To break that down a bit: how does predestination work? What are the mechanics of it? Does God select people who will be saved from all eternity (this would be the bottom up approach)? Most in the Reformed tradition would agree with this. The rest are either positively damned by God (this is not as common a position within the Reformed tradition) or passed over by God (this is a bit more common). In a nutshell, God chooses whom He will save.

The other approach is the top-down approach, and it’s a position most commonly associated with Karl Barth, though this idea can be found in somewhat different forms (but the overall spirit is the same) in some of the Fathers – Athanasius comes to mind. Basically on this approach, Jesus is the elect (and the reprobate, but that’s something I’m not quite familiar enough to explain that well) humanity. In Jesus, humanity has been elected. On this view, all humanity is elected in God’s election of Christ. This is a very, very, very rough breakdown – Barth really developed the snot out of this idea and it takes up about a billion pages in the Church Dogmatics.

The bottom up approach is, like I said, often associated with Reformed theology and specifically Calvinism – though I would argue that Calvin did not embrace such a version of predestination – I’d argue that Calvin held to a universal atonement, though not necessarily of the kind Barth held to. The classical Reformed position of limited atonement developed later than Calvin and is not the way he would have gone with the doctrine (all of this is in my humble opinion, of course). There’s some metaphysics behind limited atonement that I don’t think jive with Christianity – but that’s a discussion for another time.

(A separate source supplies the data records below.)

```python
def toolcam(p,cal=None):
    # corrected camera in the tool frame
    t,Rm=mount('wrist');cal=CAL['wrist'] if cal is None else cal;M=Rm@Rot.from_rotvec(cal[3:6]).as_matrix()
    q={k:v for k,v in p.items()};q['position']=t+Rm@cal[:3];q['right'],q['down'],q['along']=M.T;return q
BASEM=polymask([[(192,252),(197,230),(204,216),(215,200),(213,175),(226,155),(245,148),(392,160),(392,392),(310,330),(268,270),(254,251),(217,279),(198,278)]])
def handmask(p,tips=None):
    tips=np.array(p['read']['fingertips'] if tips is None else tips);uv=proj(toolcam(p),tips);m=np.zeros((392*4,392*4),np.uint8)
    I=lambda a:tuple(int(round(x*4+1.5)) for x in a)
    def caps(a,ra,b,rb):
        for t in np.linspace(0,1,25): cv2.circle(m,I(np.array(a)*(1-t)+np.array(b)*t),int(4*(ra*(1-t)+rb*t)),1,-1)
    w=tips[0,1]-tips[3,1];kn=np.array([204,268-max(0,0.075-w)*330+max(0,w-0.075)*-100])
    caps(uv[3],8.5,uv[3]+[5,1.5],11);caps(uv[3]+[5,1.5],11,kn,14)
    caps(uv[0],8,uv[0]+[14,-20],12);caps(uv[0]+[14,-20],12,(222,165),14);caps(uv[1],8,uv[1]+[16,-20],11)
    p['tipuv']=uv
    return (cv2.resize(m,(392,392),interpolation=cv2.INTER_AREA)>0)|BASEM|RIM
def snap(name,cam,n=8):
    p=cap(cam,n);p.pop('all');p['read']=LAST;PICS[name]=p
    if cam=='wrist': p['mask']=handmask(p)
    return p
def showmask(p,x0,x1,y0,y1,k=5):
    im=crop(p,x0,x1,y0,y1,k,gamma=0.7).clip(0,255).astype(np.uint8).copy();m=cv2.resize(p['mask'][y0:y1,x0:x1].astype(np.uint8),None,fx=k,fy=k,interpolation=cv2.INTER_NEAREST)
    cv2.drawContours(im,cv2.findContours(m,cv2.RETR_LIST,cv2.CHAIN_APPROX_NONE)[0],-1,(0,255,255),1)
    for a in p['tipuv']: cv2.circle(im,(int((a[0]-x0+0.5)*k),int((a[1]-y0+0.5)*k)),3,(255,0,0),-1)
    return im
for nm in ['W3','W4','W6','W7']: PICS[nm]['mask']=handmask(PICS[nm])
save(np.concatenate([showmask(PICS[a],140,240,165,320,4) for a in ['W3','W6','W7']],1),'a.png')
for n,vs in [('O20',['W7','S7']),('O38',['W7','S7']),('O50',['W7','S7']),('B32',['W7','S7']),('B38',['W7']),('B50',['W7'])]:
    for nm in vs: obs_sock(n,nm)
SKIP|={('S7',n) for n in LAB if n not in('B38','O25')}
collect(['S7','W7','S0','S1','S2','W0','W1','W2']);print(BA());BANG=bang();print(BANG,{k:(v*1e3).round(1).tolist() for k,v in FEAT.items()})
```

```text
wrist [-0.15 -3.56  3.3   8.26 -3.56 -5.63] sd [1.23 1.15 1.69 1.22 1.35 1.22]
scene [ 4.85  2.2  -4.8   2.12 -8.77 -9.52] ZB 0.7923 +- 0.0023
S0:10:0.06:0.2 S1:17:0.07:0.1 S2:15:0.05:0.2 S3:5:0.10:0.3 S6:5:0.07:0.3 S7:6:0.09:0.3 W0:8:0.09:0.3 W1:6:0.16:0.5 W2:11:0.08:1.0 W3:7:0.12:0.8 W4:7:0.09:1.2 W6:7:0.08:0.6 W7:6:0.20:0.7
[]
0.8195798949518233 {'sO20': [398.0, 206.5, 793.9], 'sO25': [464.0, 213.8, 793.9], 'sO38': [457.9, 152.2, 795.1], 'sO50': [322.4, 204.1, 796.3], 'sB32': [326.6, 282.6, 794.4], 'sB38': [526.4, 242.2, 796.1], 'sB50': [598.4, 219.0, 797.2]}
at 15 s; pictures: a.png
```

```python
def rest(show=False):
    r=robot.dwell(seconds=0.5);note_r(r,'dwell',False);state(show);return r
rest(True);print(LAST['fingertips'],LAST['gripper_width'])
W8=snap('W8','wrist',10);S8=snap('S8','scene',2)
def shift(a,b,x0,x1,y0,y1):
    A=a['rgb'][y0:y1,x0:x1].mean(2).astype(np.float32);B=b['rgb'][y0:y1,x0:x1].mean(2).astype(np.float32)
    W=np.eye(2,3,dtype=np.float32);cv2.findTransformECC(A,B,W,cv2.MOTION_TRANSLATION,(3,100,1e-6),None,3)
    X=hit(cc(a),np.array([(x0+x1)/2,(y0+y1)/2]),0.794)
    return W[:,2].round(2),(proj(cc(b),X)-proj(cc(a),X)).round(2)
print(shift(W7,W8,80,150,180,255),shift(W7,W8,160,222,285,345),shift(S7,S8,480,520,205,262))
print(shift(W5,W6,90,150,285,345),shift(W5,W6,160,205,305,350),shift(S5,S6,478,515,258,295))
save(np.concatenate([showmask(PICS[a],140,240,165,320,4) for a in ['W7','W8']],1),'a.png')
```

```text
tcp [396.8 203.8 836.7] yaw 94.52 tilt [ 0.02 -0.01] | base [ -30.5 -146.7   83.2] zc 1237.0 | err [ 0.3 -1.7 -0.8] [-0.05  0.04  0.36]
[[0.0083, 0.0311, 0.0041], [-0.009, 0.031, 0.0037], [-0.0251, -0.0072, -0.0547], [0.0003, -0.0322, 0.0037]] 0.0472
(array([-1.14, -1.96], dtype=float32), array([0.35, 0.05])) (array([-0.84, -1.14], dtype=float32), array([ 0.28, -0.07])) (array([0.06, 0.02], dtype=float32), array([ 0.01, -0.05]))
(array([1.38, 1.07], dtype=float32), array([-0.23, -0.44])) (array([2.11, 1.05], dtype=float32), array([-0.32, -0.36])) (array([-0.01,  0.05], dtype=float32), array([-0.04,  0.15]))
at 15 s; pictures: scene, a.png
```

The point of this is that I hold to the top-down approach – that in Christ God has elected humanity to be joined to Himself. All humanity has been elected in Christ by virtue of Christs election by God.

The Wounds of God

Can we wrong God?

Nicholas Wolterstorff argues in his books ‘Justice: Rights and Wrongs’ and ‘Justice in Love’ that we can in fact wrong and even wound God by failing to treat people justly. Wolterstorff ties these notions together by pointing out that God loves each person with love as attachment – to wrong that which you are attached to is to wrong you. To treat people unjustly is to treat unjustly that to which God is attached. Wolterstorff draws upon the thought of John Calvin to fortify his thesis – in his commentary on Genesis, Calvin argues that because of the image of God engraved on each person, ‘God deems Himself violated in their person’. Roughly, to harm a person is to harm God. ‘…no one can be injurious to his brother without wounding God Himself.’ Wolterstorff develops this though in more detail but that’s the basic idea.

This relates to the doctrine of impassibility that I’ve been thinking on lately – Wolterstorff does not hold to the doctrine. Calvin, however, makes a small but crucial point: ‘God deems Himself violated in their person.’ So in a sense, it seems that Calvin and Wolterstorff are at odds. Calvin says that God ‘deems Himself’ violated or injured, while Wolterstorff argues that:

‘On account of God’s attachment to human beings, one wrongs God by injuring a human being.’ (‘Justice in Love’, p. 154)

Wolterstorff does not make Calvin’s distinction that it is God who ‘deems Himself’ injured – at least so far as I can tell. Wolterstorff would hold that God is indeed wounded by our treating fellow humans unjustly, while Calvin holds that God ‘deems Himself’ injured. There is a substantial difference here.